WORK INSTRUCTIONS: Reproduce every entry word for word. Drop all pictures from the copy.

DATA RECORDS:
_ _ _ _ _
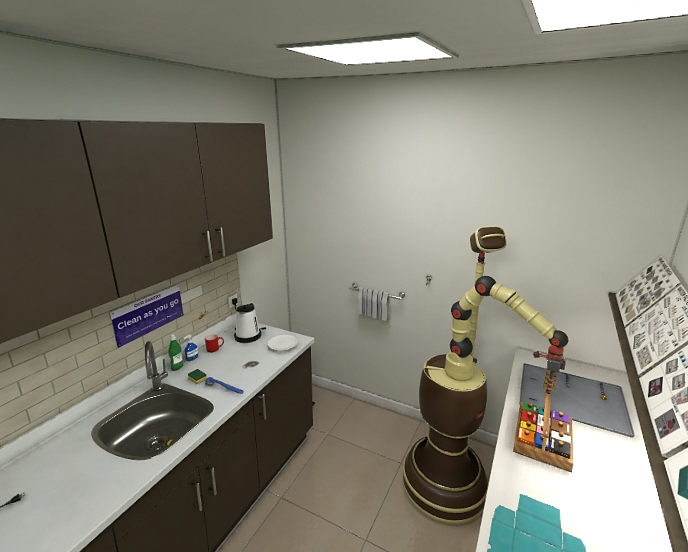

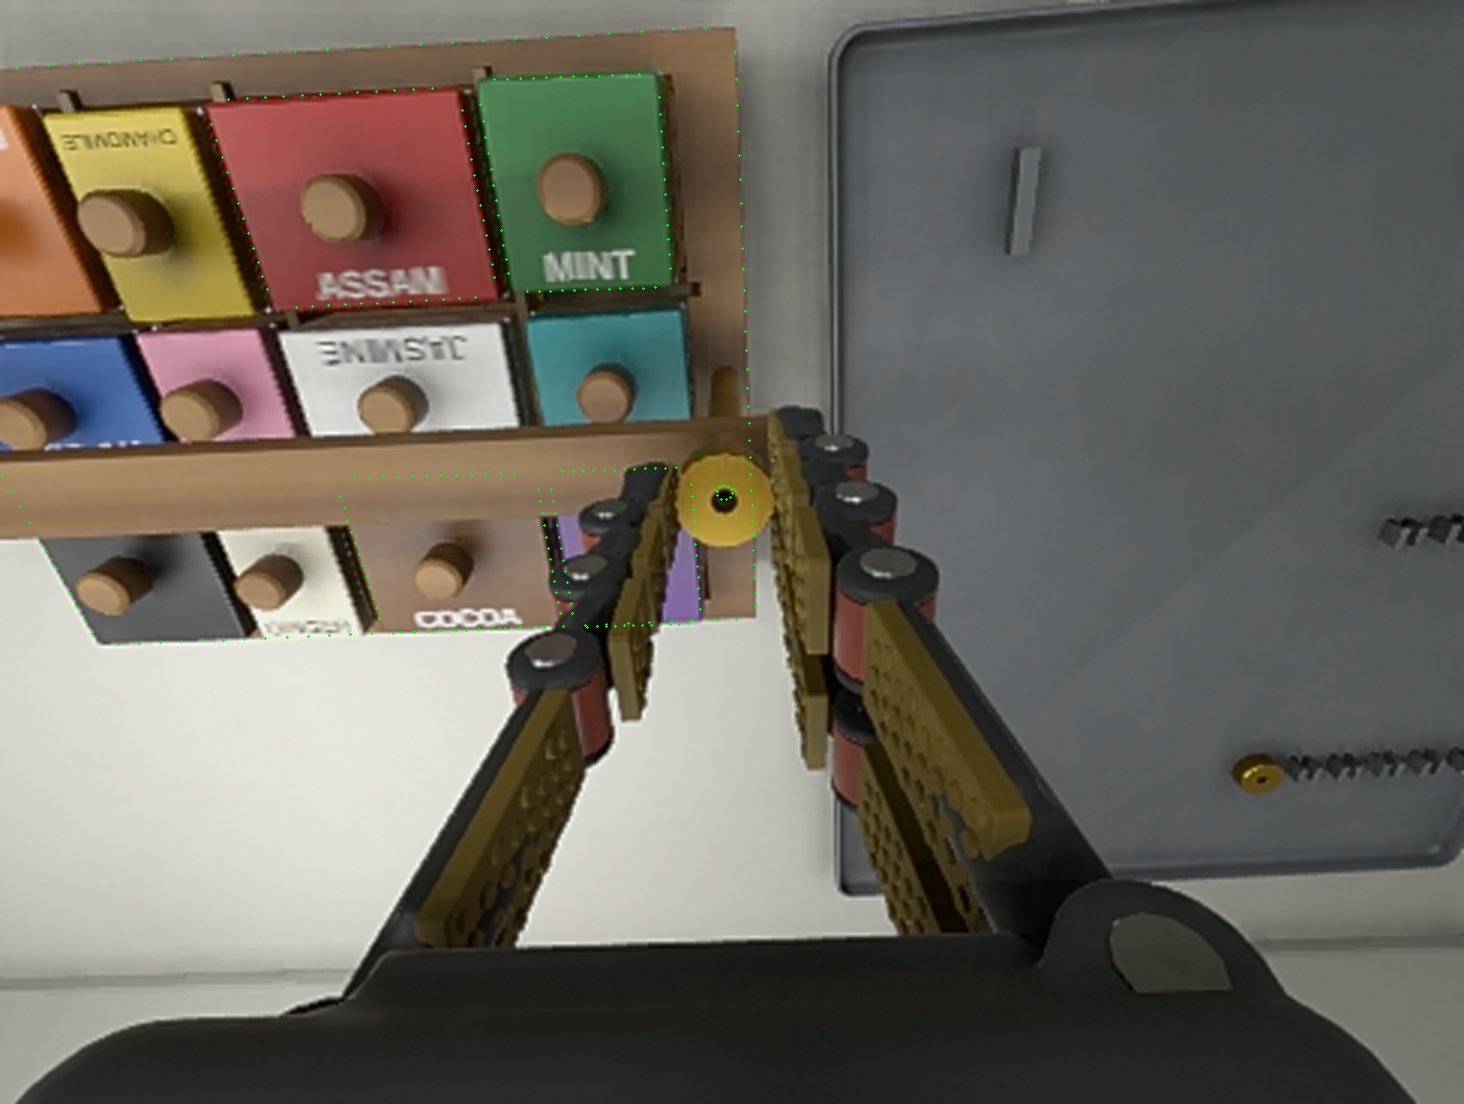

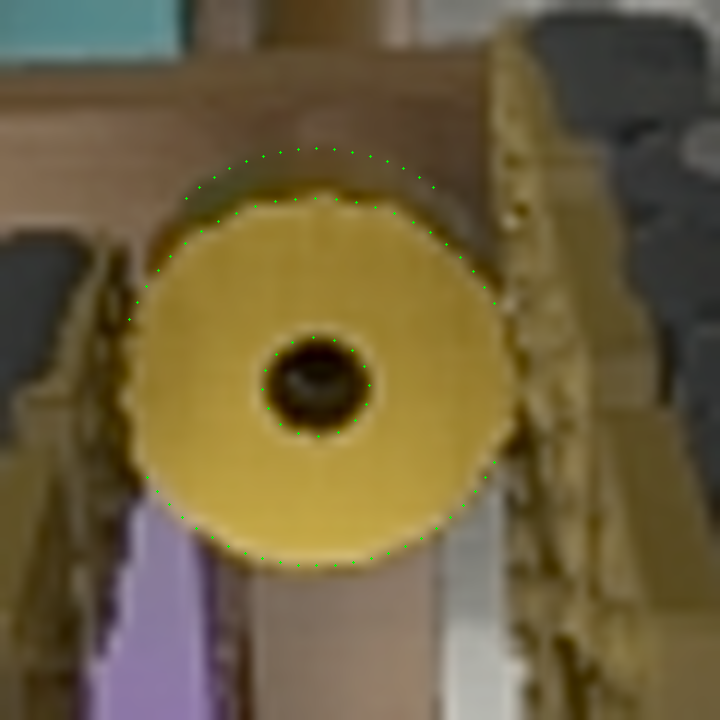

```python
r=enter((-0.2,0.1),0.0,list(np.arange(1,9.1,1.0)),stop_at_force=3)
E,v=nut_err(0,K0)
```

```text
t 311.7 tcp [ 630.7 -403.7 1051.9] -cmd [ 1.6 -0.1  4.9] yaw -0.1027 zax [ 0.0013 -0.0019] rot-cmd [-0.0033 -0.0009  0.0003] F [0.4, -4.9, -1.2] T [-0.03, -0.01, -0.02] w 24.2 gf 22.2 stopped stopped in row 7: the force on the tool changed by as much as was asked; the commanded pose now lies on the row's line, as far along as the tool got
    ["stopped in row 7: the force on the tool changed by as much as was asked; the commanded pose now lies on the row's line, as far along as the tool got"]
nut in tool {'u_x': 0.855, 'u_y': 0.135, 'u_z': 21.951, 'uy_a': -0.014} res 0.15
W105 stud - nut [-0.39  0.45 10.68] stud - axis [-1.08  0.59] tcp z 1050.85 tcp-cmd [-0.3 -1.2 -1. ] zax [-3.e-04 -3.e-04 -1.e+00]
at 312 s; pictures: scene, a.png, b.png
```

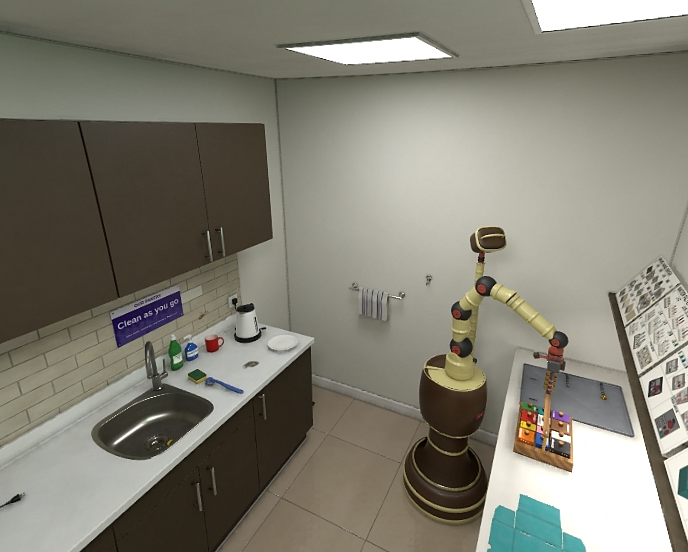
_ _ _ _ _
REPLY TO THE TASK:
```python
r=enter((-0.2,0.1),0.0,list(np.arange(1,9.1,1.0)),stop_at_force=3)
E,v=nut_err(0,K0)
```

```text
t 311.7 tcp [ 630.7 -403.7 1051.9] -cmd [ 1.6 -0.1  4.9] yaw -0.1027 zax [ 0.0013 -0.0019] rot-cmd [-0.0033 -0.0009  0.0003] F [0.4, -4.9, -1.2] T [-0.03, -0.01, -0.02] w 24.2 gf 22.2 stopped stopped in row 7: the force on the tool changed by as much as was asked; the commanded pose now lies on the row's line, as far along as the tool got
    ["stopped in row 7: the force on the tool changed by as much as was asked; the commanded pose now lies on the row's line, as far along as the tool got"]
nut in tool {'u_x': 0.855, 'u_y': 0.135, 'u_z': 21.951, 'uy_a': -0.014} res 0.15
W105 stud - nut [-0.39  0.45 10.68] stud - axis [-1.08  0.59] tcp z 1050.85 tcp-cmd [-0.3 -1.2 -1. ] zax [-3.e-04 -3.e-04 -1.e+00]
at 312 s; pictures: scene, a.png, b.png
```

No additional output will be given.